Italy paid 4.71 percent on Tuesday to borrow for two years, the highest since December, reflecting investor doubts that a European summit later this week can deliver a decisive answer to the currency union's debt crisis.
Speculation has increased that Italy — dogged by rising costs on its 1.95 trillion euro ($2.4 trillion) debt pile and a deepening economic recession — may find it hard to continue finance its own debt after five other eurozone economies have already tapped the bloc's emergency funding.
"Yields have risen sharply, confirming the trend evident on short Italian and Spanish bonds in recent days," said Chiara Manenti, a strategist at Intesa Sanpaolo in Milan. "But they basically met the top of their issue range, which is positive."
Steady support from domestic investors helped Rome sell a total of 3.9 billion euros in zero-coupon and inflation-linked bonds on Tuesday, near the top of its planned range.
But with scant appetite for Italy's bonds outside its borders, analysts warn that domestic buyers will find it increasingly difficult to keep shouldering the bulk of the Treasury's issuance.
European policymakers are becoming increasingly worried about the dangers posed by vulnerable banks buying much of the debt issued by their overburdened governments.

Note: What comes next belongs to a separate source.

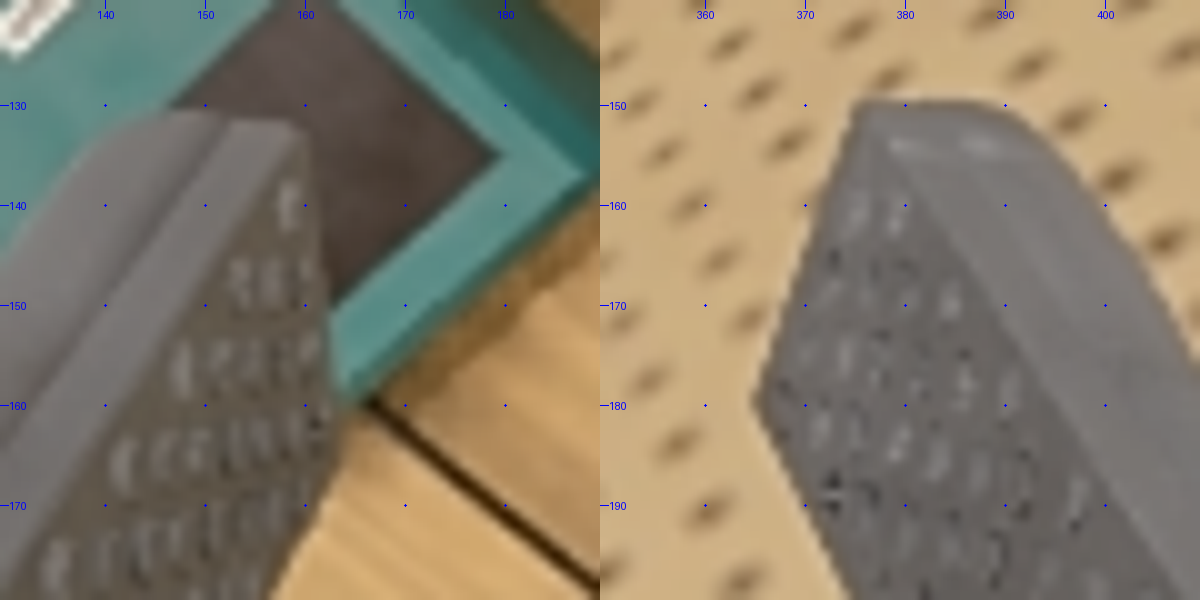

Italy is estimated to be slightly more than halfway through an annual bond issuance plan worth 215 billion euros.
The Treasury returns to the markets on Wednesday selling 9 billion euros in six-month bills and faces this week's toughest challenge on Thursday at a sale of five- and 10-year debt for up to 5.5 billion euros.
"Thursday's auction is slightly more worrying as the market will be extremely sensitive to any comments from European leaders at the start of the (two-day EU) summit," said Matteo Regesta, a strategist at BNP Paribas in London.
The summit is meant to sketch out a roadmap towards economic union in the currency bloc but Germany's opposition to debt mutualization among member states has led investors to expect little progress towards decisive solutions in the short term.
On Tuesday Italy paid nearly 70 basis points more than a month ago on zero-coupon bonds due in May 2014. The sale was covered 1.65 times by bids, roughly in line with May's slightly bigger auction.
The Treasury also placed 916 million euros of two inflation-linked bonds due in September 2016 and September 2026, with bids totaling 2.3 times that amount.
It paid 5.20 percent on the 2016 linker, up from 4.39 percent a month ago.
The second tranche of a 2026 linker, first issued in June 2011, was sold through a syndicate of banks at an average 5.29 percent rate.
Spain, which on Monday formally requested a European bank rescue, paid sharply higher yields on Tuesday to sell 3 billion euros in short-term paper.
The yield on six-month T-bills rose 1.5 percentage points from the previous sale to 3.24 percent.